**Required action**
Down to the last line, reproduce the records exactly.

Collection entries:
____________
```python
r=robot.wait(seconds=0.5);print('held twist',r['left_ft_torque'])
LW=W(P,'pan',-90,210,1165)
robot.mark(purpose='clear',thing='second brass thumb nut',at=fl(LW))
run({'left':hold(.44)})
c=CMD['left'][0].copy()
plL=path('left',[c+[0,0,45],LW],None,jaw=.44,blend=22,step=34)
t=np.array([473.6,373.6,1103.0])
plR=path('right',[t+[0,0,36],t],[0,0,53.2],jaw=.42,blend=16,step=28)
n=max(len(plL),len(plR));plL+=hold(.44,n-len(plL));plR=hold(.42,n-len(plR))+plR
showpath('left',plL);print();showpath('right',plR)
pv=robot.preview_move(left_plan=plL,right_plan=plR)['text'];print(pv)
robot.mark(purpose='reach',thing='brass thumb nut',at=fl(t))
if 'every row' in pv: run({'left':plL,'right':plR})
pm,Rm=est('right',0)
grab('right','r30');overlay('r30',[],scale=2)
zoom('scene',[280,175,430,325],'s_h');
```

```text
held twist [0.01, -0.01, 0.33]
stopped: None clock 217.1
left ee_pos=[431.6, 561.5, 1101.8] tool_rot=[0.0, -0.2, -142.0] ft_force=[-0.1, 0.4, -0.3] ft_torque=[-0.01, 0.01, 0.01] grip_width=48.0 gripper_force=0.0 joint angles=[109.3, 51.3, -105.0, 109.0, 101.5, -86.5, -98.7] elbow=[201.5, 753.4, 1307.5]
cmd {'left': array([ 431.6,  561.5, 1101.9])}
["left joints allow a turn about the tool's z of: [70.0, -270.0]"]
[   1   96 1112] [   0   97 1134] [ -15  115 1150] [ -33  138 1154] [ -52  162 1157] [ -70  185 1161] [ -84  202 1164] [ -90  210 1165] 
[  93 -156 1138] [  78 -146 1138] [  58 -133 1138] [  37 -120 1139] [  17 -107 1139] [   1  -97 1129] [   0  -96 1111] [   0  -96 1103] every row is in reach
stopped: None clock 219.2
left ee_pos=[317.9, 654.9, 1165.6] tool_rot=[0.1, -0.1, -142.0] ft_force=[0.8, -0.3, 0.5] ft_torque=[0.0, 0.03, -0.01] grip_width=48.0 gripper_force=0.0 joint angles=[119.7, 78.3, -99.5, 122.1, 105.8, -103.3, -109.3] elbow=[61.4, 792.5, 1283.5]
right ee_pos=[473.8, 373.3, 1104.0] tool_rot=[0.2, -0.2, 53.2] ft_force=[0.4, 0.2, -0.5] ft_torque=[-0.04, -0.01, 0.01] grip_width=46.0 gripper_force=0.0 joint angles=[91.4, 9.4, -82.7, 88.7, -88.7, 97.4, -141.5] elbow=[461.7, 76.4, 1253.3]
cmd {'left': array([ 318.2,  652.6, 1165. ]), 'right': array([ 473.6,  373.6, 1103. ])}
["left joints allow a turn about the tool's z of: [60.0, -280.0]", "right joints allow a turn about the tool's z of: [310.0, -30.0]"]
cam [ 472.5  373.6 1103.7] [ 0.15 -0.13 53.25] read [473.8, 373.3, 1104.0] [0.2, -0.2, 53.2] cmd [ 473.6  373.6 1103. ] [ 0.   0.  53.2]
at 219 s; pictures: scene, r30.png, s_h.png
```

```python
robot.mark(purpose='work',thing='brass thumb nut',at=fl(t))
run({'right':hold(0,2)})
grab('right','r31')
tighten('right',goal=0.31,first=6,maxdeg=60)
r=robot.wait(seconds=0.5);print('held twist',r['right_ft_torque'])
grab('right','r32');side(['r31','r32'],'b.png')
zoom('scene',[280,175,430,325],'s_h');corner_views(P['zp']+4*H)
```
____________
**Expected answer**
```python
r=robot.wait(seconds=0.5);print('held twist',r['left_ft_torque'])
LW=W(P,'pan',-90,210,1165)
robot.mark(purpose='clear',thing='second brass thumb nut',at=fl(LW))
run({'left':hold(.44)})
c=CMD['left'][0].copy()
plL=path('left',[c+[0,0,45],LW],None,jaw=.44,blend=22,step=34)
t=np.array([473.6,373.6,1103.0])
plR=path('right',[t+[0,0,36],t],[0,0,53.2],jaw=.42,blend=16,step=28)
n=max(len(plL),len(plR));plL+=hold(.44,n-len(plL));plR=hold(.42,n-len(plR))+plR
showpath('left',plL);print();showpath('right',plR)
pv=robot.preview_move(left_plan=plL,right_plan=plR)['text'];print(pv)
robot.mark(purpose='reach',thing='brass thumb nut',at=fl(t))
if 'every row' in pv: run({'left':plL,'right':plR})
pm,Rm=est('right',0)
grab('right','r30');overlay('r30',[],scale=2)
zoom('scene',[280,175,430,325],'s_h');
```

```text
held twist [0.01, -0.01, 0.33]
stopped: None clock 217.1
left ee_pos=[431.6, 561.5, 1101.8] tool_rot=[0.0, -0.2, -142.0] ft_force=[-0.1, 0.4, -0.3] ft_torque=[-0.01, 0.01, 0.01] grip_width=48.0 gripper_force=0.0 joint angles=[109.3, 51.3, -105.0, 109.0, 101.5, -86.5, -98.7] elbow=[201.5, 753.4, 1307.5]
cmd {'left': array([ 431.6,  561.5, 1101.9])}
["left joints allow a turn about the tool's z of: [70.0, -270.0]"]
[   1   96 1112] [   0   97 1134] [ -15  115 1150] [ -33  138 1154] [ -52  162 1157] [ -70  185 1161] [ -84  202 1164] [ -90  210 1165] 
[  93 -156 1138] [  78 -146 1138] [  58 -133 1138] [  37 -120 1139] [  17 -107 1139] [   1  -97 1129] [   0  -96 1111] [   0  -96 1103] every row is in reach
stopped: None clock 219.2
left ee_pos=[317.9, 654.9, 1165.6] tool_rot=[0.1, -0.1, -142.0] ft_force=[0.8, -0.3, 0.5] ft_torque=[0.0, 0.03, -0.01] grip_width=48.0 gripper_force=0.0 joint angles=[119.7, 78.3, -99.5, 122.1, 105.8, -103.3, -109.3] elbow=[61.4, 792.5, 1283.5]
right ee_pos=[473.8, 373.3, 1104.0] tool_rot=[0.2, -0.2, 53.2] ft_force=[0.4, 0.2, -0.5] ft_torque=[-0.04, -0.01, 0.01] grip_width=46.0 gripper_force=0.0 joint angles=[91.4, 9.4, -82.7, 88.7, -88.7, 97.4, -141.5] elbow=[461.7, 76.4, 1253.3]
cmd {'left': array([ 318.2,  652.6, 1165. ]), 'right': array([ 473.6,  373.6, 1103. ])}
["left joints allow a turn about the tool's z of: [60.0, -280.0]", "right joints allow a turn about the tool's z of: [310.0, -30.0]"]
cam [ 472.5  373.6 1103.7] [ 0.15 -0.13 53.25] read [473.8, 373.3, 1104.0] [0.2, -0.2, 53.2] cmd [ 473.6  373.6 1103. ] [ 0.   0.  53.2]
at 219 s; pictures: scene, r30.png, s_h.png
```

```python
robot.mark(purpose='work',thing='brass thumb nut',at=fl(t))
run({'right':hold(0,2)})
grab('right','r31')
tighten('right',goal=0.31,first=6,maxdeg=60)
r=robot.wait(seconds=0.5);print('held twist',r['right_ft_torque'])
grab('right','r32');side(['r31','r32'],'b.png')
zoom('scene',[280,175,430,325],'s_h');corner_views(P['zp']+4*H)
```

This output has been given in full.